Kerry Wilkinson – The Boyfriend @Bookouture @Kerrywk #BooksOnTour #TheBoyfriend #Excerpt #SharonBTB

Today I’m thrilled to be taking part in The Boyfriend by Kerry Wilkinson’s Book tour. I am hosting an extract for the book which is another prime example of Kerry Wilkinson’s skilful writing. Thanks to Bookouture for inviting me along.

He went missing when you were sixteen. Was it all your fault?

Trembling with shock, Jodie picks up the old T-shirt. She hasn’t seen it for twenty years. Her boyfriend had been wearing it – her Ben – the day he went missing. The last time anyone saw him alive.

After her dad’s funeral, all Jodie wants is to clear out her childhood home as quickly as possible and get back to life with her son. But a terrifying discovery changes everything she knew about her kind, loving father.

Her boyfriend Ben went missing when they were just teenagers. His parents still stare out the window desperately waiting for him to come home. So how did the T-shirt he was wearing when Jodie saw him walk away from their last date end up in her father’s attic?

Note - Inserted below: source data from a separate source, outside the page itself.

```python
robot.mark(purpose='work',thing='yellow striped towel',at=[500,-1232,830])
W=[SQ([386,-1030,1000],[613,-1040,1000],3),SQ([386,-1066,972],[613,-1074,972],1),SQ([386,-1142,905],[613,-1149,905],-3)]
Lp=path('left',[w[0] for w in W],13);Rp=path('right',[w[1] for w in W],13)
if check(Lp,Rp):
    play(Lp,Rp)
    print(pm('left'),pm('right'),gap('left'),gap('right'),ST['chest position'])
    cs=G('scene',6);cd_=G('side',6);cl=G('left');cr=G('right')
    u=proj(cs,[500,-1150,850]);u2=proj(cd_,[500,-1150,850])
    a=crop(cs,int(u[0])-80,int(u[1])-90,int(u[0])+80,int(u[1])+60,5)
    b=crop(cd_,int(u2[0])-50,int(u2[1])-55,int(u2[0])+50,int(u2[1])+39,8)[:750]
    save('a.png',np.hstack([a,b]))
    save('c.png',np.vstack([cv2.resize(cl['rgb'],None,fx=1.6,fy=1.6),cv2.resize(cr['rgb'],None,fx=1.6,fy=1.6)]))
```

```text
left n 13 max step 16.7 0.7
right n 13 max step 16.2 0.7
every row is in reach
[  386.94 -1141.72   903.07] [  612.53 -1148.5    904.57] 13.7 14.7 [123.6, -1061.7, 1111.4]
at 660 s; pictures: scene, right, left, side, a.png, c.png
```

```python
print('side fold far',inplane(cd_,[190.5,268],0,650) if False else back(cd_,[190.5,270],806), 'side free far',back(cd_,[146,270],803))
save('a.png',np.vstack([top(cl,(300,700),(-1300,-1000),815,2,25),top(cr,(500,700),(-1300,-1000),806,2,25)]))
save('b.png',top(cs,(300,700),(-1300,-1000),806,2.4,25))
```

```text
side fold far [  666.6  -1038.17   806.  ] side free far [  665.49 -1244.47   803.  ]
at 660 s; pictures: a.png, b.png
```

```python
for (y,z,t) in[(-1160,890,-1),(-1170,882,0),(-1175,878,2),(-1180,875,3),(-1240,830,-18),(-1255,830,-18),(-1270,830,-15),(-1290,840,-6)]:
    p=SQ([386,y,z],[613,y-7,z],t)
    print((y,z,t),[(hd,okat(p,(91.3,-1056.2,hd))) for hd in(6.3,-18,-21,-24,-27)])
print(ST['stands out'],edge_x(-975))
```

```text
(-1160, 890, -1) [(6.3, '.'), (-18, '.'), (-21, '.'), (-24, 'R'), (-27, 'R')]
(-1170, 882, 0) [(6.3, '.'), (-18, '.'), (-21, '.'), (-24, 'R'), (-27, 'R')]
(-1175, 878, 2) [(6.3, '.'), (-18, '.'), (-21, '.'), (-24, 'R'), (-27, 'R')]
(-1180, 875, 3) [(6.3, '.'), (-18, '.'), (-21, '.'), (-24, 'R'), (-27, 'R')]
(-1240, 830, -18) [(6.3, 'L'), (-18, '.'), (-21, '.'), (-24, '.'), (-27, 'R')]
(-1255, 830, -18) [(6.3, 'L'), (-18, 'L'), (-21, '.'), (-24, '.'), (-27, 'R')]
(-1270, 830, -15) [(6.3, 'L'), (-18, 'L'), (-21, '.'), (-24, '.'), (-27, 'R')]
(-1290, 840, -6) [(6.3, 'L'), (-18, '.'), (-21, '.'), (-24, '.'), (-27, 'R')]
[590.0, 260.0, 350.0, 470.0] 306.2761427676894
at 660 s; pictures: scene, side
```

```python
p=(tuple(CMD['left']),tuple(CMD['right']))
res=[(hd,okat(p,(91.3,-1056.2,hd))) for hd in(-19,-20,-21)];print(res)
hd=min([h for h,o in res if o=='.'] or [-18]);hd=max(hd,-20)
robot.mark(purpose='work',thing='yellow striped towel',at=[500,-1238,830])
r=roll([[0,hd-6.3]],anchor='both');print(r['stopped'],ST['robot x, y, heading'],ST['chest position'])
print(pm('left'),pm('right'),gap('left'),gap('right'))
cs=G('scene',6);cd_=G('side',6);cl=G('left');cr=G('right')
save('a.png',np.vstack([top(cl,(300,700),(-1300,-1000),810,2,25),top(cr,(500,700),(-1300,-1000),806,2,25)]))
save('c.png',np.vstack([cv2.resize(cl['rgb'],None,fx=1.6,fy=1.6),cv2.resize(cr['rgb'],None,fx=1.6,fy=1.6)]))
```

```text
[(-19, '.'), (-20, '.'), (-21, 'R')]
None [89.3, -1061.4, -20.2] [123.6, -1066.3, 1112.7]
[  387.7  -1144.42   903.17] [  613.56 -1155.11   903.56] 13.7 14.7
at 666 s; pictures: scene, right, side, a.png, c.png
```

The search for answers leads Jodie to an old family friend who knows all her father’s secrets. She can’t shake his questions about her older brother, and the real reason their dad left everything to Jodie, not him. But when a stranger begins to follow her around their little town, and a deadly fire breaks out in her home, it’s clear someone will do anything to stop Jodie finding the truth about Ben’s disappearance. Has Jodie unknowingly put her own son in terrible danger?

An absolutely addictive psychological thriller with a heart-stopping twist, about how even the people we love can hide the darkest secrets. Perfect for fans of The Girl on the Train, I Am Watching You and Shari Lapena.

Doesn’t the synopsis sound great? Here is the extract. I hope you like it as much as I did!

It was a few hours after her dad’s funeral that Jodie stood on the pavement outside the house in which she’d grown up. She blinked into the spring sunshine that dappled through the thumbprint clouds and took in the bricks that were far more than simply bricks.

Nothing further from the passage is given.